The overall size shouldn't matter, it's just that every instruction here is load-bearing (including both DEBUG()s). The value placed in register zero is used by the "oh no" DEBUG, which is why you don't see that string printed.
I have no idea how the debug()'s can do that. How come I can't remove the NOP?
It's a load-bearing NOP. Though you can replace it with another 2-cycle instruction of choice. (I arrived at the correct timing for this by trial and error, don't know why it needs those cycles, but it sure does)
I still have no idea how "haxx" is launched.
Check the silicon doc for "Debug ROM" and take a good gander at what it does.
And what is "negx"?
Predefined constant for $80000000
I'm home again, so here's the mystery revealed...
The aforementioned debug ROM. It saves the first 16 registers and then loads 16 debugger bootstrap instructions into their place.
The theory of the exploit is based on the observation that asynchronous RDFASTs can interfere with regular RDLONG/WRLONG type instructions. Infact, it's very easy to observe that something simple like
rdfast ##negx,#0 debug("something")is likely to corrupt the register saving (seemingly by cancelling it altogether - remember that). TODO: Does this mean you can never reliably single-step over RDFAST instructions?

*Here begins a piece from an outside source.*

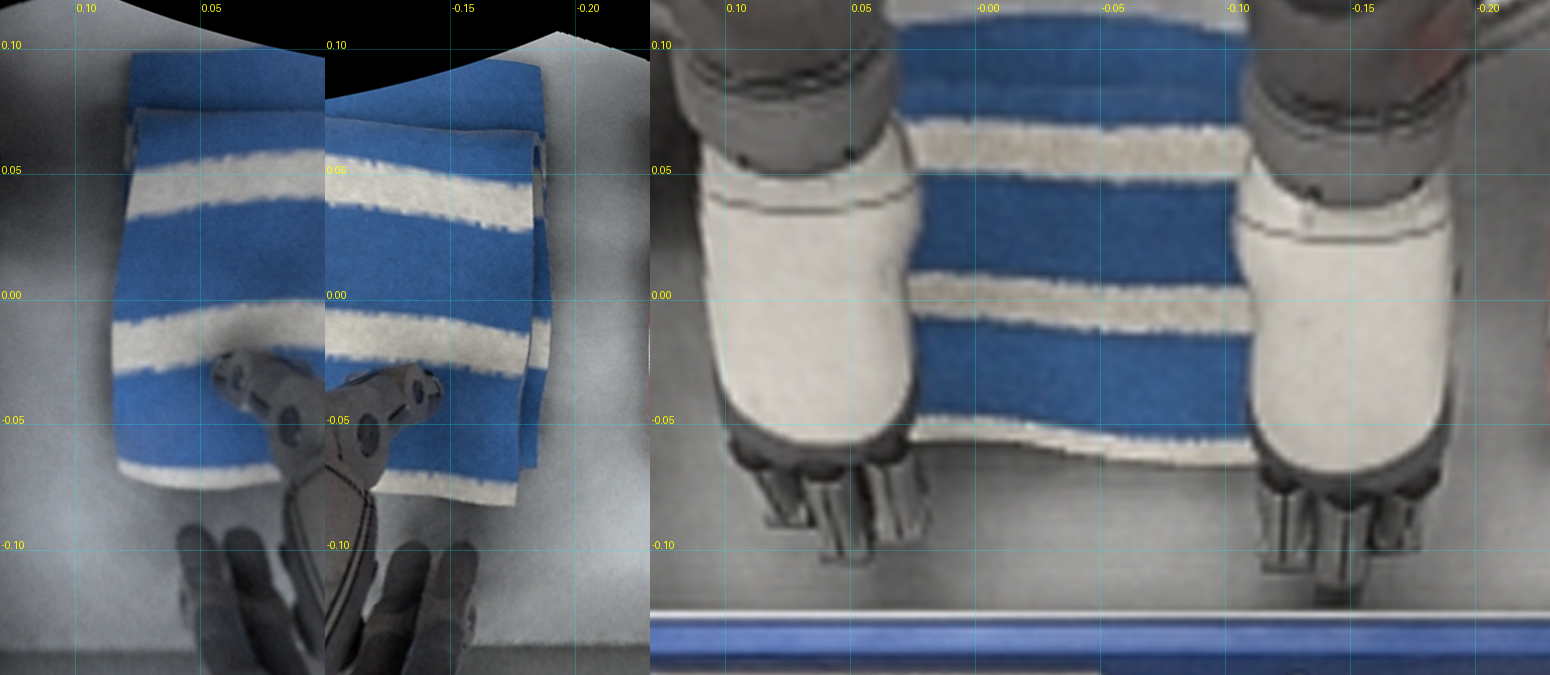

However, by the time the ROM gets to loading the code, the FIFO has finished loading and no glitch occurs. Two methods are used to extend the time spent loading the FIFO while in DEBUG mode:
This delays the FIFO startup enough to interfere with the code read, which causes $000 to not be loaded from hubRAM, keeping its previous value. By making this a jump instruction, arbitrary user code can be executed in debug mode. If you wanted to make an "invisible" version of this, you could load the 16 longs from $FFFC0 manually and jump into them, which would cause the interrupt to continue as usual.
The last piece of the puzzle then is the "everything's fine... so far" DEBUG. This is load-bearing because the ROM's register save also gets glitched. In effect this causes the previous values to persist in RAM, so simply doing a normal DEBUG before the exploit allows the saved registers to be correctly restored after the injected exploit code.
This also leads to the realization that if you change IJMP0 to point to custom code that doesn't immediately do hub access, this glitch won't work. (but that custom code would need to either be in memory that's writable, anyways or be hubexec in the debugger area (destroying FIFO state))
Oh, man, I'd blanked out that finding. It was traumatising! O_o
I've just been going over it again. I couldn't believe it would be a cancelling effect but that's looking to be what's going on. Sort of.
Adding a timer to the old test code sure enough reveals that the RDBYTE that gets screwed over is executing in less that 9 sysclock ticks. It's still sticking to its hubRAM slice but is short by a whole rotation.
Only for the non-blocking prefetch period. A normal
RDFAST #0,addrdoesn't have a problem.Of course. Though it should still work in most cases (for single-step specifically), since RDFAST doesn't change any registers, so the previous ones should be fine. You'd have to be combining it with an autoincrementing ALTx where the counter is in a low register.
Seems p2 needs some errata after all
Rayman,
As an EE friend of mine says, "There is no perfect hardware and there is no perfect software."